Felicitas Zürcher (born 1973) is a Swiss playwright. She is head dramaturge at the Bern Theatre, and has worked at the Maxim Gorki Theater in Berlin, the Deutsches Theater Berlin and the Staatsschauspiel Dresden previously. She has taught at the Folkwang University of the Arts and was head of the Dresden Acting Studio at the University of Music and Theatre Leipzig.

== Life ==
Zürcher was born in 1973 in Olten, Switzerland. She studied German, philosophy and social and economic history at the University of Zurich and the Humboldt University Berlin. In Zurich, she was assistant director at the Theater am Neumarkt and, after her studies, a consultant at a PR agency. From 2001 to 2003 she was assistant director at Maxim Gorki Theater in Berlin and in 2004 she became dramaturge for drama and dance at the Stadttheater Bern. From 2004 to 2009 she was dramaturge at the Deutsches Theater Berlin under Bernd Wilms and Oliver Reese. From 2009 to 2016 she worked at the Staatsschauspiel Dresden under artistic director Wilfried Schulz and was also head of the Dresden Acting Studio at the University of Music and Theatre Leipzig from 2011 to 2016. From 2016 until 2021, she has taught at the Folkwang University of the Arts.
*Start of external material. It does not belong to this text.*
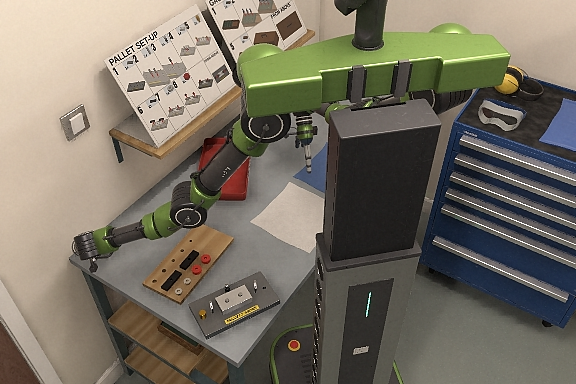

For the 2016/17 season, Zürcher moved to the Düsseldorfer Schauspielhaus as head dramaturg. Since the 2021/2022 season, Zürcher is head dramaturge at the Bern Theatre. Zücher has initiated a variety of activities including a conference, panel discussions and a “Monday Café” for refugees.

Zürcher has been on the jury for the Mülheim Dramatic Prize.